The product became unwatchable as Immortal (who soon became the stable to keep the “anti-christ” Jeff Hardy at the top) continued to dominate every episode with run-ins, and ambushes on wrestlers who were not in the stable. They had Bubba the Love Sponge running around, thinking he was cool, but his comments on Twitter annoyed Awesome Kong so much that she attacked him backstage. Fans despised Bubba with a great deal of passion, and even more so after the incident with Awesome Kong. When haters talk about how bad TNA is, they only appear to reference the product during 2010. There were some good moments in 2010, but they were rare and usually had nothing to do with the incoherent main storyline. The TNA originals were used to form stables like Fortune (or be buried) who served under Ric Flair and Immortal. Basically, the guys who built the company was now cannon fodder for Jeff Hardy, Hogan, Bischoff and Flair, and that didn’t sit very well with a lot of fans.
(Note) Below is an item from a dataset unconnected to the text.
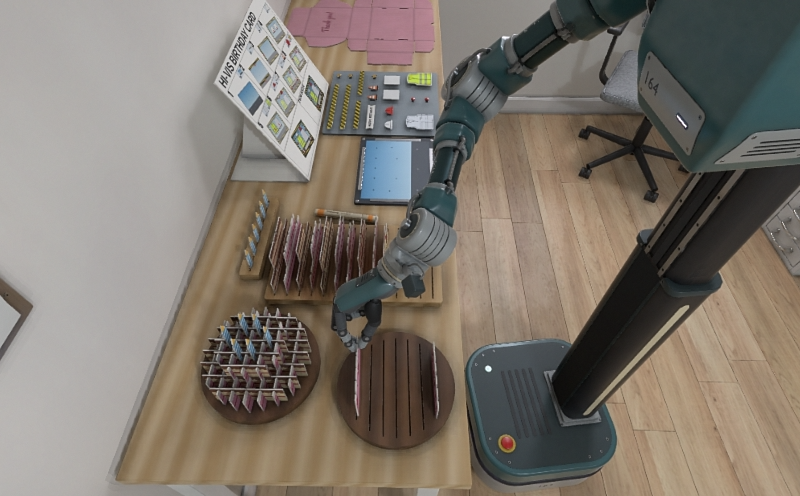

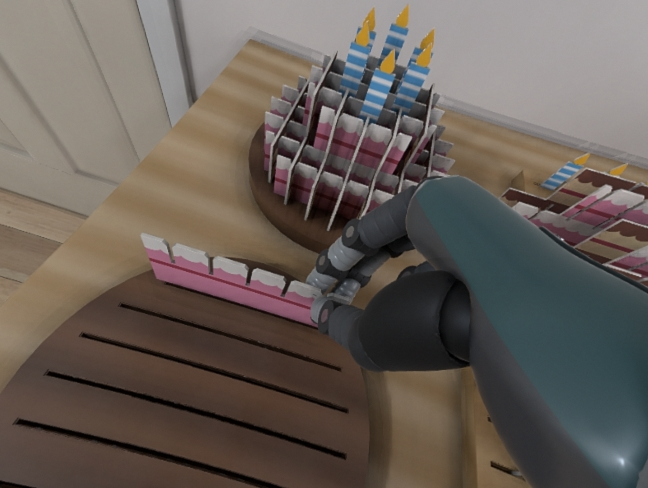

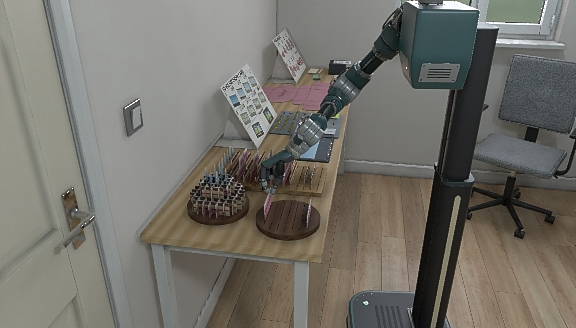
The X-Divison became non-existent, and whenever they had the X-Division, it wasn’t highlighted as being important. Bischoff continued to talk down to X-Division wrestlers for being too small, and although I could understand he was trying to garner heat, he was actually sticking a huge middle finger up at the legacy of the X-Division and its fans. He just didn’t get it, and neither did Hulk Hogan. They tried to move away from the X-Division being important (even giving the division with “no limits” an actual weight limit … ) so they could take the airtime for more promos and backstage segments that were poorly done. Can you remember those segments? Almost every week, a cameraman would follow someone like Flair to Bischoff’s room, and although Flair would tell the cameraman to get lost, Flair would enter the room, and the cameraman would peek in from the outside after Flair “accidentally” left the door open. Flair and Bischoff would discuss the current agenda … until Flair or Bischoff would notice the cameraman and shut the door. So many little things insulted the fan’s intelligence, and TNA was no longer TNA. It was transformed into Impact Wrestling, the show where the fans were not allowed to chant “TNA” (producers asked fans in the Impact Zone to stop using boisterous chants as it came across poorly on TV, in their eyes), the ring was no longer six sides, the Knockouts didn’t matter, the X-Division definitely didn’t matter, and the booking was so poor I almost stopped watching altogether.